Thirst, the longing or compelling desire to drink, arises physiologically by two main mechanisms-extracellular and cellular dehydration. The hormone angiotensin II has been implicated in the former but not in the latter brain mechanism. To test this apparent difference, experiments in 5 mammalian species examined the effect of intracerebroventricular infusion of losartan, an angiotensin II type I receptor antagonist, on the third induced by intracerebroventricular infusion of an artificial cerebrospinal fluid made hypertonic by the inclusion of 500 mM NaCl. The losartan infusion reduced the water intake due to increased brain sodium concentration in all 5 species, cattle, sheep, rabbits, rats and mice.

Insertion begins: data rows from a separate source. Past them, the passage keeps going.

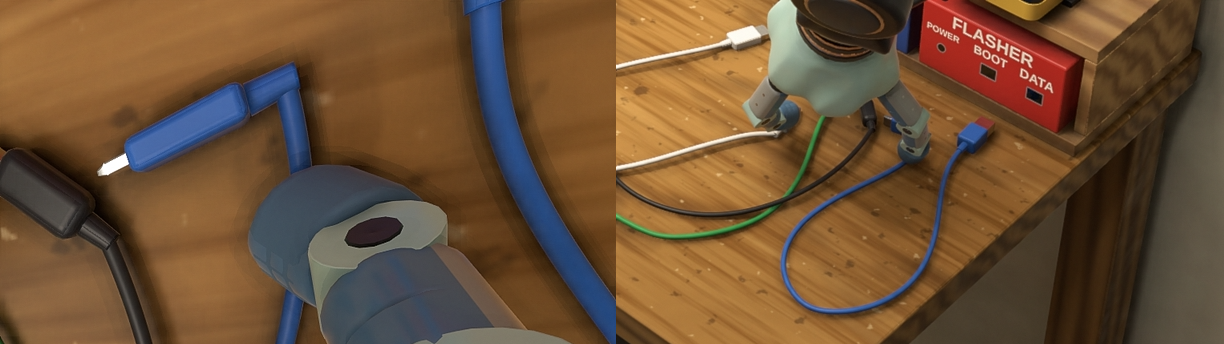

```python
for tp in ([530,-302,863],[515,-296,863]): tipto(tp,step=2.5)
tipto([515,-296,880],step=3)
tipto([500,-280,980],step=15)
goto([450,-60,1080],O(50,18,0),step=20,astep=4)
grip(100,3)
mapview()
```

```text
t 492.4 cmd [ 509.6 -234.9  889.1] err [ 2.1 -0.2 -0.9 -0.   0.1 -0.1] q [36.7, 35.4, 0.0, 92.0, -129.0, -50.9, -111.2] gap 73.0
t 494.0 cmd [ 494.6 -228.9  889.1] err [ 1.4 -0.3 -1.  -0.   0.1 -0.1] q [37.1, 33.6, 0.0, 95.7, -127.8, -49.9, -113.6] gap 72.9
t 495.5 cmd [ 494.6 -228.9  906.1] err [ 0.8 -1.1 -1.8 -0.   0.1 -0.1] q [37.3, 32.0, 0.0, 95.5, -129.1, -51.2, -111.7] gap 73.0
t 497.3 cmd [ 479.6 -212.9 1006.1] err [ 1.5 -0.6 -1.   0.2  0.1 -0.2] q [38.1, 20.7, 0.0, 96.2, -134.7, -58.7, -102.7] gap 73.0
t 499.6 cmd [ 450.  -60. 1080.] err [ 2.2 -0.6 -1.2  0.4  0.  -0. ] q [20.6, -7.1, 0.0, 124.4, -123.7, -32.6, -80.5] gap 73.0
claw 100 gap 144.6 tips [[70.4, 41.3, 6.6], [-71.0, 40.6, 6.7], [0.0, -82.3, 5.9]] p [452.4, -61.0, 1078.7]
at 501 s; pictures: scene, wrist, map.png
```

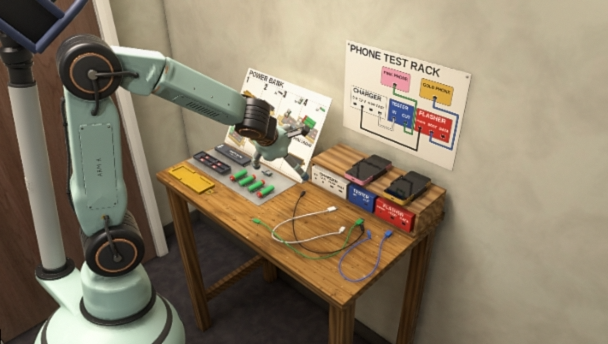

Thus, the thirst evoked by cellular dehydration, as well as the thirst evoked by extracellular dehydration, may be mediated by angiotensin II.

Sodium/water intake of rabbits following administration of hormones of stress.

Intracerebroventricular (ICV) infusion of CRF, for 22 h, induced five- to seven-fold increase in the daily intake of sodium chloride solution in wild rabbits. The increased sodium intake persisted for 3 days after the infusion stopped and was accompanied by increased sodium excretion, water turnover and decreased food intake. ICV infusion of CRF also induced a change in the general behaviour of the animals, which lasted throughout the infusion only. Systemic, but not ICV administration of ACTH, similar to systemic administration of adrenal steroid hormones (demonstrated in earlier studies), induced gradual increases in the daily sodium intake and excretion of rabbits, as did restraint by tight jackets. The increased sodium intake was accompanied by increased sodium excretion and water turnover, and lasted as long as the administration of hormones. Together these results lead to the hypothesis that increased sodium intake might be an integral part of the stress reaction of the body and not the consequence of distortions of other regulatory functions.